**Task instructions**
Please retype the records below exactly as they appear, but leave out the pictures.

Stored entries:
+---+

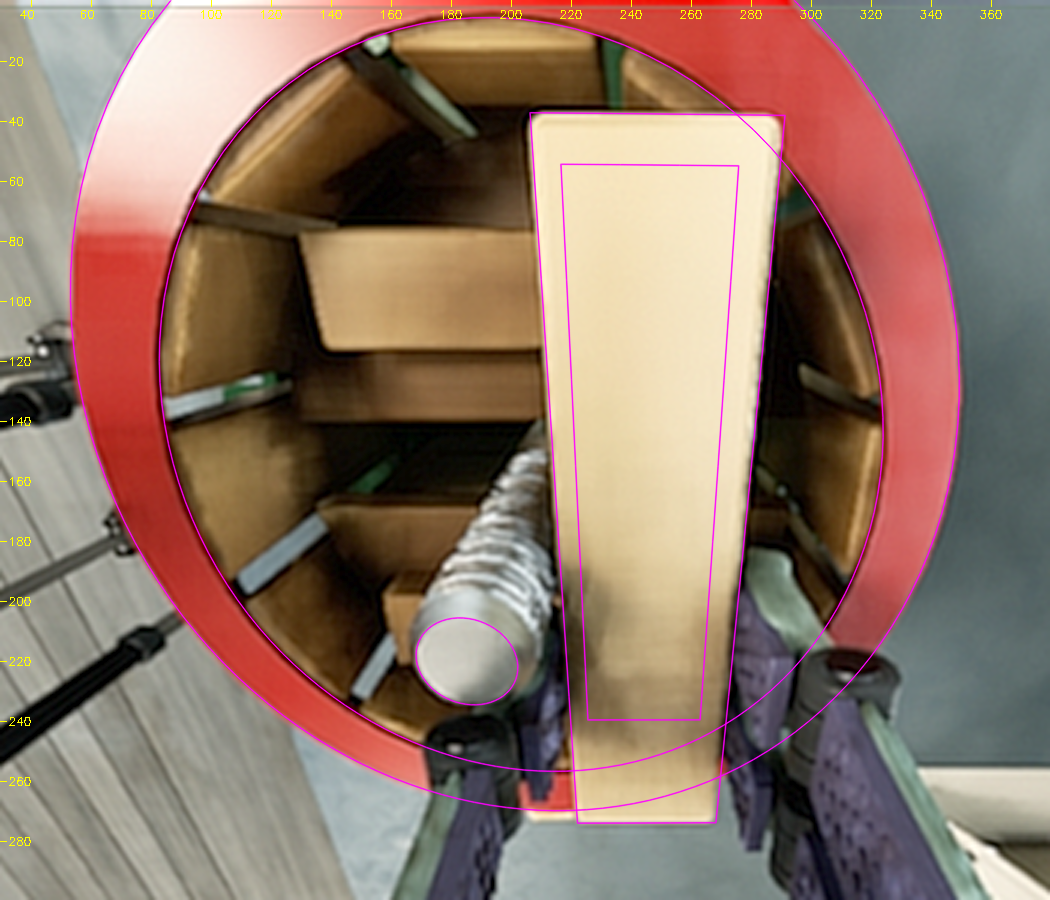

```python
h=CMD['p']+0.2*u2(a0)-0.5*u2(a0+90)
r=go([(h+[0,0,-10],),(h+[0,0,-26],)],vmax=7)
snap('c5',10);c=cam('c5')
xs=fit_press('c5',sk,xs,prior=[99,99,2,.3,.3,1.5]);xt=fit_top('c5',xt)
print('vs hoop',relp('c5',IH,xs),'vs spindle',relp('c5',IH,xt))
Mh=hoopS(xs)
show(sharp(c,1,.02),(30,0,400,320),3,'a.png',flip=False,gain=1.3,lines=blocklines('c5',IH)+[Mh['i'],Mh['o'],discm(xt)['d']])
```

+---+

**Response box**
```python
h=CMD['p']+0.2*u2(a0)-0.5*u2(a0+90)
r=go([(h+[0,0,-10],),(h+[0,0,-26],)],vmax=7)
snap('c5',10);c=cam('c5')
xs=fit_press('c5',sk,xs,prior=[99,99,2,.3,.3,1.5]);xt=fit_top('c5',xt)
print('vs hoop',relp('c5',IH,xs),'vs spindle',relp('c5',IH,xt))
Mh=hoopS(xs)
show(sharp(c,1,.02),(30,0,400,320),3,'a.png',flip=False,gain=1.3,lines=blocklines('c5',IH)+[Mh['i'],Mh['o'],discm(xt)['d']])
```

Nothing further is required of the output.